Diz nota no site da empresa: “Por mais promissor que isso possa parecer, a tecnologia de transmissão para caminhões movidos a hidrogênio ainda está em estágio experimental e, portanto, muito cara. Além disso, o hidrogênio está disponível apenas em quantidades limitadas e deve ser comprimido sob pressão muito alta (700 bar) a temperaturas extremamente baixas (-253 graus Celsius). Também não há infraestrutura de distribuição instalada no momento”. De acordo com a DAF, “levará entre cinco e dez anos antes que o hidrogênio possa ser usado em grande escala”.

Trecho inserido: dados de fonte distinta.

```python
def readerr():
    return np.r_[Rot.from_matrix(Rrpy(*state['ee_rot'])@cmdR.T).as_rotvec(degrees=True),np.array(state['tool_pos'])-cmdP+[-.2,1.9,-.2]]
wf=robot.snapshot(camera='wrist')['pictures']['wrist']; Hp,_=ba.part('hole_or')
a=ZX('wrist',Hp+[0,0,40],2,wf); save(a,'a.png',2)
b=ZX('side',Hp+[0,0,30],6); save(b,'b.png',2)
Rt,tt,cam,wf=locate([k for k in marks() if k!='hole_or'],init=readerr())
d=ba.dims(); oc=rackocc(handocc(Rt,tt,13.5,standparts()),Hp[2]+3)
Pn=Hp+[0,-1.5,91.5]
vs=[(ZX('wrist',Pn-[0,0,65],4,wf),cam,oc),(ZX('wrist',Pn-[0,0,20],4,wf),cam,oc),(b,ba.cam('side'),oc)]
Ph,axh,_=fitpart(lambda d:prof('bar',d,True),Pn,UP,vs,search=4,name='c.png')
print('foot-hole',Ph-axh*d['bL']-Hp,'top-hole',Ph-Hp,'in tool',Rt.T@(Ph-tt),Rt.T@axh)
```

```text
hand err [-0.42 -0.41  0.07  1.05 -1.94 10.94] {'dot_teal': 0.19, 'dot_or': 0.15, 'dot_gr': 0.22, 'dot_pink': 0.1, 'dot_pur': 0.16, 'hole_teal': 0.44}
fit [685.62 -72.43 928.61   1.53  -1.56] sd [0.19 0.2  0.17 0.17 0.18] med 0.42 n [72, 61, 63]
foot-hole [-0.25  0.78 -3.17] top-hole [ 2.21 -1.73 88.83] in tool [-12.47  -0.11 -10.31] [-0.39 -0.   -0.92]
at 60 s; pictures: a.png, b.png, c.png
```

Por outro lado, em 2020 a Hyundai anunciou a venda de sete caminhões pesados, cujo nome é Xcient, movidos à célula a combustível de hidrogênio para uma transportadora na Suíça. E afirma que, até 2025, vai vender mais de 1,5 mil caminhões a hidrogênio na Europa. As apostas estão na mesa. Em pouco tempo será possível ver claramente quem fez a leitura mais assertiva sobre as novas tendências de um mercado que não pode mais desprezar os efeitos de suas decisões no meio-ambiente.